Als die Stimme verklungen war, sagte Breckenridge: »Sie erklären, daß sie unseren Anspruch nicht anerkennen und…«
Wharton brachte ihn mit einer ungeduldigen Geste zum Schweigen.
»Ich habe die Nachricht verstanden, Leutnant.«Er nahm selbst das Mikrophon auf und sagte langsam in Fawd: »Hier spricht Colonel Dean Wharton. Wenn Sie die Absicht haben, hier Sonnenbeobachtungen zu machen, so müssen Sie die Erlaubnis auf dem üblichen diplomatischen Weg einholen.
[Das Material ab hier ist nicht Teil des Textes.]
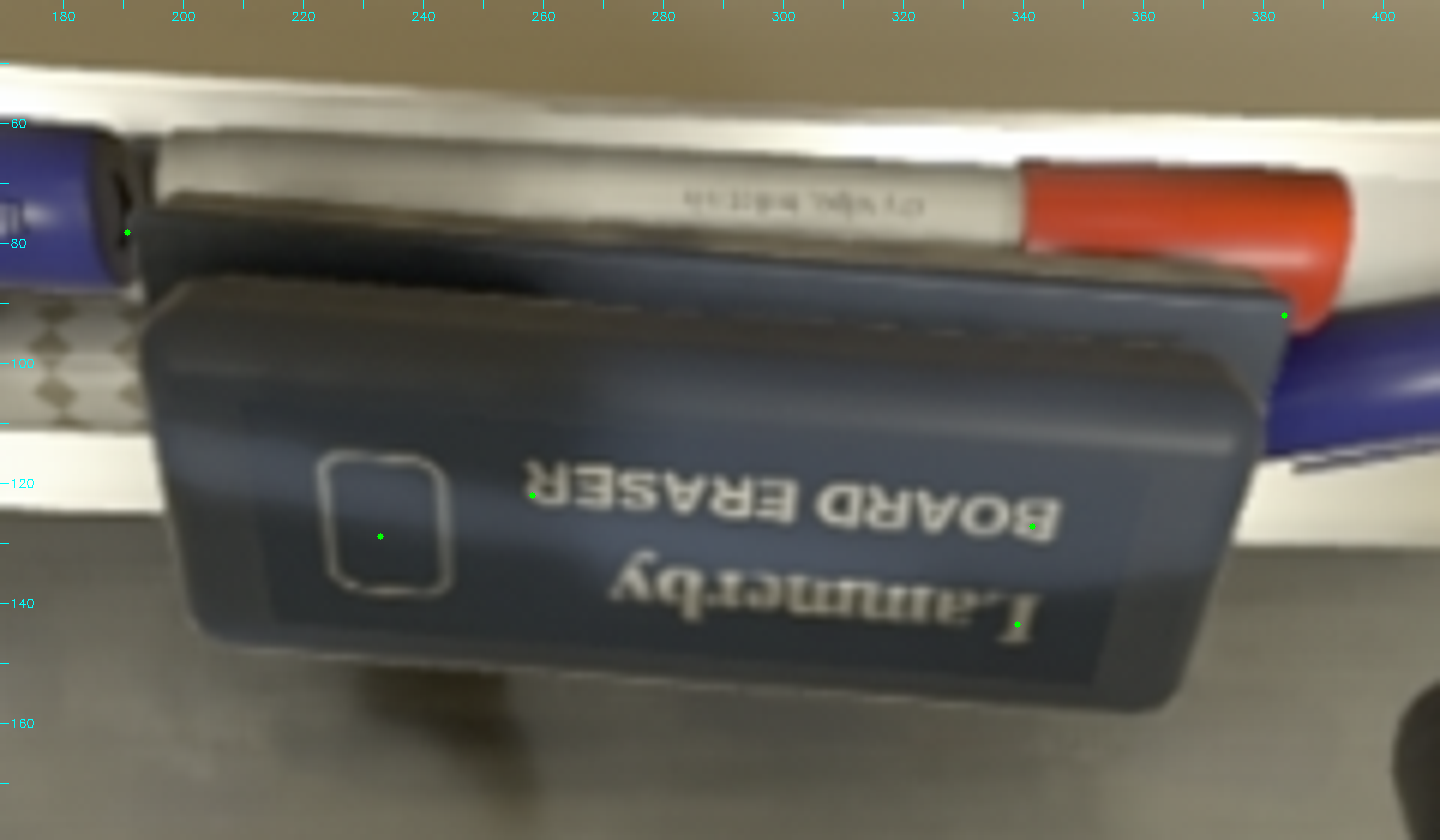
Ich bin nicht befugt, eine Landung zu gestatten. Daher muß ich Sie auffordern…«
Er wurde durch eine Stimme aus dem Lautsprecher unterbrochen. »Eritomor — vor held d’chayku kon derinilak…«
Es waren die gleichen Worte, die der Sprecher der Halivanu zuvor gebraucht hatte. Wharton wartete, bis die Botschaft vorüber war und versuchte, sich wieder zum Wort zu melden, aber er hatte kaum den ersten Satz beendet, als die Stimme erneut zu sprechen begann.
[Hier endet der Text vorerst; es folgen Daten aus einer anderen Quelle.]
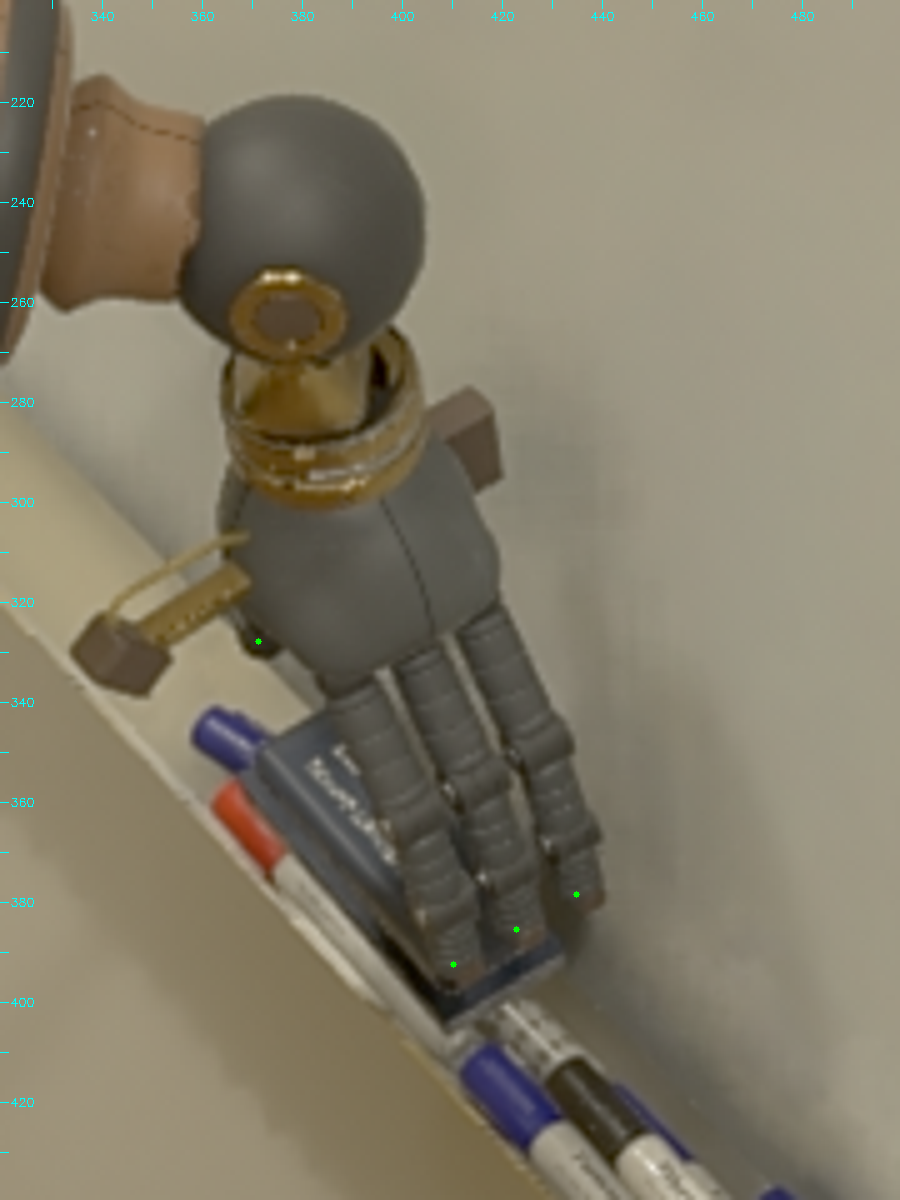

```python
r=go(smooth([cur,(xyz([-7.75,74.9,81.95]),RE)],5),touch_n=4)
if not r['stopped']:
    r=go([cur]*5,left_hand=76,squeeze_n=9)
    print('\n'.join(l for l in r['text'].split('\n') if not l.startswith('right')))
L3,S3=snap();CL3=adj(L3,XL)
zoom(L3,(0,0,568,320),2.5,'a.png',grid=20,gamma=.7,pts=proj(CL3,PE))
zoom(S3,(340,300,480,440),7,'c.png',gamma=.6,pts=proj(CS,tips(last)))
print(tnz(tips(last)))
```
»Eine Bandaufnahme«, murmelte Marshall. »Sie haben die Enden miteinander verbunden, so daß die gleiche Meldung unablässig wiederholt wird.«
»Nehmen wir sie eine Weile auf«, sagte Wharton.
Nach der zehnten Wiederholung, als es keinen Zweifel gab, daß Marshall recht hatte, gab er dem Funker ein Zeichen, das Gerät abzuschalten. Offensichtlich war durch ein gefunktes Ultimatum nichts zu erreichen. Die Halivanu wollten einfach nicht hören. Die einzige Möglichkeit, die noch blieb, bestand darin, einen Boten zu ihnen zu schicken, der das Ultimatum persönlich überbrachte. Wenn das auch erfolglos blieb…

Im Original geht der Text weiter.